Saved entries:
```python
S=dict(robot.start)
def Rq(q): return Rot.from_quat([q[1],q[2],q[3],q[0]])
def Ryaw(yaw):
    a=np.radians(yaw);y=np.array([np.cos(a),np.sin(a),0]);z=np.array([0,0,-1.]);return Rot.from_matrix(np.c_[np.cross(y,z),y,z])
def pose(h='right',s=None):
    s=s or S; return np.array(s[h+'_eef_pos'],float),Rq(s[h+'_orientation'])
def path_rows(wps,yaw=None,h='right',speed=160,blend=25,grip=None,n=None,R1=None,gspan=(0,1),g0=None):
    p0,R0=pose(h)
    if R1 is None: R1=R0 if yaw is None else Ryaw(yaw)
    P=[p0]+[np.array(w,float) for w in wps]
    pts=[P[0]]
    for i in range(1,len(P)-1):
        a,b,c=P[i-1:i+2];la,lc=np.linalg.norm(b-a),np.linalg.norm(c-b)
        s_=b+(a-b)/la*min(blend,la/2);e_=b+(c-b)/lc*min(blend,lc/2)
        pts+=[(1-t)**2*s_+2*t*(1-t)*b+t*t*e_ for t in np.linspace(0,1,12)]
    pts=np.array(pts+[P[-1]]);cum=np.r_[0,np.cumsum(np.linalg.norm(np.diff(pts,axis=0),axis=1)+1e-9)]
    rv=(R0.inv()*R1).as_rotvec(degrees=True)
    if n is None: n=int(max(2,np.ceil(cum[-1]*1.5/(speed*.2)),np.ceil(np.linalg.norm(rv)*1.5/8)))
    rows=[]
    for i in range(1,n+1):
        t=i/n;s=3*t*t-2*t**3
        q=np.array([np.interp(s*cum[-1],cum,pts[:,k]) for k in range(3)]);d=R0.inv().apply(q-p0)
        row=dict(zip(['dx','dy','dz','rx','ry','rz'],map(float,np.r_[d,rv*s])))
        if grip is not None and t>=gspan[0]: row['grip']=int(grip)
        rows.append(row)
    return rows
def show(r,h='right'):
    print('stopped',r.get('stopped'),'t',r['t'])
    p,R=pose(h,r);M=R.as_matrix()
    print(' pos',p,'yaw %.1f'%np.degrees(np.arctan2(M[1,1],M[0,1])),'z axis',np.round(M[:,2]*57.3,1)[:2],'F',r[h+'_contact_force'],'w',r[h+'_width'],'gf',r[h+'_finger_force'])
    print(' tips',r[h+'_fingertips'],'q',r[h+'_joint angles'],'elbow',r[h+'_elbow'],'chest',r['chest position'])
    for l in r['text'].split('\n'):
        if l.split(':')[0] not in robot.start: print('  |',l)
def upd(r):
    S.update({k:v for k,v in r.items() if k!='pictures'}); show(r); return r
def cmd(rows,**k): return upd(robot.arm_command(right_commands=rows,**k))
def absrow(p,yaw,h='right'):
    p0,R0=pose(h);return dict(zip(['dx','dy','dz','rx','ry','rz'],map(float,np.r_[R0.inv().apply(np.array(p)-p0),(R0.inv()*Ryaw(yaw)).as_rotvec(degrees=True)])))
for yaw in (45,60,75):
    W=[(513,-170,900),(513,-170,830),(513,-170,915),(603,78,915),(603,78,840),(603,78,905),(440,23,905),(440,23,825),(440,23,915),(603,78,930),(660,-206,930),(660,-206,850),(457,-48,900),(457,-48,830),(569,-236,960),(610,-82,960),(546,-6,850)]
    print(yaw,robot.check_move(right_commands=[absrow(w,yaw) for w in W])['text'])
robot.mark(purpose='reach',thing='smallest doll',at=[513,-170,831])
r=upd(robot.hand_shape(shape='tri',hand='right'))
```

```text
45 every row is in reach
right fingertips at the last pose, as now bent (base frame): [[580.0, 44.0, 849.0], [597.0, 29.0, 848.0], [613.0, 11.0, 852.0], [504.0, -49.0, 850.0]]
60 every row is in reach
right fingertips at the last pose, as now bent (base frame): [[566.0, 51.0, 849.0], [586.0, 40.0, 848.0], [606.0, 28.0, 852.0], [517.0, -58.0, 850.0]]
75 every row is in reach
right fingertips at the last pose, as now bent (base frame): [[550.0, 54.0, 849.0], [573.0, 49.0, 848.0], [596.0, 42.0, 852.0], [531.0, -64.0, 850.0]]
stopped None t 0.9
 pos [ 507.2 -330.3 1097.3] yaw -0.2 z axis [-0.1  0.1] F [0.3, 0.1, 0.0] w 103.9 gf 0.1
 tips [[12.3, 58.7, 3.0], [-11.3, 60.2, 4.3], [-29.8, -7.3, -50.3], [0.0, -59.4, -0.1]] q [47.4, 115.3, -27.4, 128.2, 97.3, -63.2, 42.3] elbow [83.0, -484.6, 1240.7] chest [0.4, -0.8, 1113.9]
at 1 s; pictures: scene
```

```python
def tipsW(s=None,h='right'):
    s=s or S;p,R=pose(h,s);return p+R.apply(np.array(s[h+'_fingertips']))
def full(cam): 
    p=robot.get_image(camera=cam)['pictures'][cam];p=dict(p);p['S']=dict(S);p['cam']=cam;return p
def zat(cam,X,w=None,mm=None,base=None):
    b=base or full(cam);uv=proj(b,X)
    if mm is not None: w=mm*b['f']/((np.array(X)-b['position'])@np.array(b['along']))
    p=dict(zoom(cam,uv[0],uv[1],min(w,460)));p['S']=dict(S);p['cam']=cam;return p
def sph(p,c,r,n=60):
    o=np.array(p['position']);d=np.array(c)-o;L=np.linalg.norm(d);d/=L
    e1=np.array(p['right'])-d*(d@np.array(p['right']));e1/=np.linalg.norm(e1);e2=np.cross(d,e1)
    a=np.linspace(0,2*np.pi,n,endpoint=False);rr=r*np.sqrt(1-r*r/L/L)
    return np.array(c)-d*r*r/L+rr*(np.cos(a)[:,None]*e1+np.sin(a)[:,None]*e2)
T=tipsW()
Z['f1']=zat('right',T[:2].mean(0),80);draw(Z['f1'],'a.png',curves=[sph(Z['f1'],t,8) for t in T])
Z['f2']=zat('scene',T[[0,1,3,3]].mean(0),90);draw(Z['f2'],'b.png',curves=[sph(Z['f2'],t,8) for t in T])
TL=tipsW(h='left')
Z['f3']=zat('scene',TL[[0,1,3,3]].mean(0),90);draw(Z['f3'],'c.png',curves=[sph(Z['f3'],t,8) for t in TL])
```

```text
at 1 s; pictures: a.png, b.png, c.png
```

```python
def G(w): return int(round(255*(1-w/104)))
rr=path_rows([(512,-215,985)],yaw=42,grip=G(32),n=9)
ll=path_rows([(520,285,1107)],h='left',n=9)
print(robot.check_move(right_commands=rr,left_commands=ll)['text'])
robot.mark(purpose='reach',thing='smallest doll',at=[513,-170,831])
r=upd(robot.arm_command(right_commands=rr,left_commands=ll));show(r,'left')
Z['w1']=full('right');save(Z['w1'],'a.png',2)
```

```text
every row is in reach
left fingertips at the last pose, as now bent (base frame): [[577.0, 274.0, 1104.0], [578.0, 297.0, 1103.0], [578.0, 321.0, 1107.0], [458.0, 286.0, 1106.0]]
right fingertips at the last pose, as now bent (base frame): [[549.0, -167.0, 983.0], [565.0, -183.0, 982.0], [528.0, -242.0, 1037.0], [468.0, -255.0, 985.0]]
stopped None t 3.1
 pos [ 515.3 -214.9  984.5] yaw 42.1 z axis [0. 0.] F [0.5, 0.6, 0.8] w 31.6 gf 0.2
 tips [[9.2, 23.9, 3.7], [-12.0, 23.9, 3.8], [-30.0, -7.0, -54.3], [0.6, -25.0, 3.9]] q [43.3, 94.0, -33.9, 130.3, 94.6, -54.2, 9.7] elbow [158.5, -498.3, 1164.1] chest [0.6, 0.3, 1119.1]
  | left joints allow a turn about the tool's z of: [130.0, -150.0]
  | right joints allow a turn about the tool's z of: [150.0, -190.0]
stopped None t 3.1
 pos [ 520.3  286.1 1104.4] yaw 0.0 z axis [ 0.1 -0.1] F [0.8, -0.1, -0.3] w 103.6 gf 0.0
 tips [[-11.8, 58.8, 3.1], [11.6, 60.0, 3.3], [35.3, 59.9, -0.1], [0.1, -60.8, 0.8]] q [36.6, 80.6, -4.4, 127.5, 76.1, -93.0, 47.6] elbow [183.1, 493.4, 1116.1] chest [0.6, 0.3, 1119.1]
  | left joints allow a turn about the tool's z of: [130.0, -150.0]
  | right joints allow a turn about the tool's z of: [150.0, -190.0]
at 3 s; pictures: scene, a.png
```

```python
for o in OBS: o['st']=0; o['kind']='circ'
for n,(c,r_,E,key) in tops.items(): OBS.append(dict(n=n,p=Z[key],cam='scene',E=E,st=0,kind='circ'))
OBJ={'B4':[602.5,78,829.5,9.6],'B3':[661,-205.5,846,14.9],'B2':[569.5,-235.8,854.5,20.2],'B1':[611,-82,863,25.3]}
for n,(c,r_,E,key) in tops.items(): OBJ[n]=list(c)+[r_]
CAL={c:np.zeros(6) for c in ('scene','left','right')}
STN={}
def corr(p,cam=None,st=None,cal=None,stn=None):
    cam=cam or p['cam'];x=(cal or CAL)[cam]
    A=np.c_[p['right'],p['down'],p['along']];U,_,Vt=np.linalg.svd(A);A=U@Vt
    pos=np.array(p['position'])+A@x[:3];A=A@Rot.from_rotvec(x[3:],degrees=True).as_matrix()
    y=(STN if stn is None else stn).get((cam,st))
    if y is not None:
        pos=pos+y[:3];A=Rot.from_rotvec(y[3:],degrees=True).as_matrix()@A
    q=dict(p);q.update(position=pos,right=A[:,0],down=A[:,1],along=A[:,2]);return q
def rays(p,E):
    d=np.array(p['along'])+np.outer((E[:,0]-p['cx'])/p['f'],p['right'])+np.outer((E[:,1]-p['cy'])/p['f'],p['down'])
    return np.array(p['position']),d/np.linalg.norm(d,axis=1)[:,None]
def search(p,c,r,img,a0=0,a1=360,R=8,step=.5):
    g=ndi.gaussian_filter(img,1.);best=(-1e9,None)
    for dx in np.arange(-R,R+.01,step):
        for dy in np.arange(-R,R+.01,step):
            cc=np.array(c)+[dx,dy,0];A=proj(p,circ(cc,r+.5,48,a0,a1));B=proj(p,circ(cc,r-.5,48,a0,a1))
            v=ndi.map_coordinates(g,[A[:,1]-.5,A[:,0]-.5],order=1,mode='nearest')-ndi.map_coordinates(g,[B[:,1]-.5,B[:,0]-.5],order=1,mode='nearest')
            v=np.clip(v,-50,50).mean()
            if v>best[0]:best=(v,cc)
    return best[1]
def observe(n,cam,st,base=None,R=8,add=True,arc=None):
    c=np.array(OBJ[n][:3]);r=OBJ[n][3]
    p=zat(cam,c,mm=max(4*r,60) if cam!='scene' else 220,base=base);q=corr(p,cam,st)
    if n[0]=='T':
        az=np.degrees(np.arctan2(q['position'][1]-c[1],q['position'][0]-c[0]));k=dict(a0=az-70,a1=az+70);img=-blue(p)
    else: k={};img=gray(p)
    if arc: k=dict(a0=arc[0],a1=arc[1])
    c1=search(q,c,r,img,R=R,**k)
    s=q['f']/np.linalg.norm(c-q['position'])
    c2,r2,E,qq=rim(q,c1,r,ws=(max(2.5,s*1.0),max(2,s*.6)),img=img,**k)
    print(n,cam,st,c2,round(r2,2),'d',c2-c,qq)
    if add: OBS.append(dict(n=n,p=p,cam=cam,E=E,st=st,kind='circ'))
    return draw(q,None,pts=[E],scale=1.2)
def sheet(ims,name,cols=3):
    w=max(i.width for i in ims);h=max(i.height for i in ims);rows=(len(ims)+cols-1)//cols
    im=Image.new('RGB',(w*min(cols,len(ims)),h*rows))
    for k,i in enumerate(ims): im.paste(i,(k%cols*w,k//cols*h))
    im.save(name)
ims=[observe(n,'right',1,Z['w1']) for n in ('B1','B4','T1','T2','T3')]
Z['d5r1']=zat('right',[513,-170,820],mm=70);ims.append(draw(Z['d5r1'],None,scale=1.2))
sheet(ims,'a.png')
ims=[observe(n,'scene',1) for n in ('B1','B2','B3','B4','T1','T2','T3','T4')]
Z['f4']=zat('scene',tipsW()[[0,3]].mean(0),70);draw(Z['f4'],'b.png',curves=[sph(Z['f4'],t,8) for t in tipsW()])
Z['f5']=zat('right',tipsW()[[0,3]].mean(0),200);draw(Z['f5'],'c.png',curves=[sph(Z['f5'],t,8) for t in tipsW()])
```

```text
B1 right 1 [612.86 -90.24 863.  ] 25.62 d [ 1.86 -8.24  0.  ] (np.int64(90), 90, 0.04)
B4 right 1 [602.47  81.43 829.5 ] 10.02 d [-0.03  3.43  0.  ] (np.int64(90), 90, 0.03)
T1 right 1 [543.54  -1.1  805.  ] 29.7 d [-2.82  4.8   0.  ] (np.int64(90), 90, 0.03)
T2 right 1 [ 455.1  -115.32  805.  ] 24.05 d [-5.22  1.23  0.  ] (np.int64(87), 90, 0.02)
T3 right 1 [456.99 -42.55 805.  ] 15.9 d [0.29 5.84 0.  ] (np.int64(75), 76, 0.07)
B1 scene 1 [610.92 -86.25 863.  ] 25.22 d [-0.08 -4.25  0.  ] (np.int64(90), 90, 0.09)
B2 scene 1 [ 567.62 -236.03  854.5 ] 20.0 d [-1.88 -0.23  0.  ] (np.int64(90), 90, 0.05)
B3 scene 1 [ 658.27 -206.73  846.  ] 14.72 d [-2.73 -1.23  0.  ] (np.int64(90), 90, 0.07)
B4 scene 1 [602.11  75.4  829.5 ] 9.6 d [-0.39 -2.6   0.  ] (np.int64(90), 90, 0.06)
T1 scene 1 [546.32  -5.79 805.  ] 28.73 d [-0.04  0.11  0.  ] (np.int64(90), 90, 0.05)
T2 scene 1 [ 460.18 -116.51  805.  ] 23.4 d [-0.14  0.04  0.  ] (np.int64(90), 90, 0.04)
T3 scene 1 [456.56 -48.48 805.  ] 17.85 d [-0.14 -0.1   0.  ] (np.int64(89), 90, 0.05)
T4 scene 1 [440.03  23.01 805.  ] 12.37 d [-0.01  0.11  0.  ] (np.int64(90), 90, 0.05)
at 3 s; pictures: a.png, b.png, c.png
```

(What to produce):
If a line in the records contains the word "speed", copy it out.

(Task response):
def path_rows(wps,yaw=None,h='right',speed=160,blend=25,grip=None,n=None,R1=None,gspan=(0,1),g0=None):
    if n is None: n=int(max(2,np.ceil(cum[-1]*1.5/(speed*.2)),np.ceil(np.linalg.norm(rv)*1.5/8)))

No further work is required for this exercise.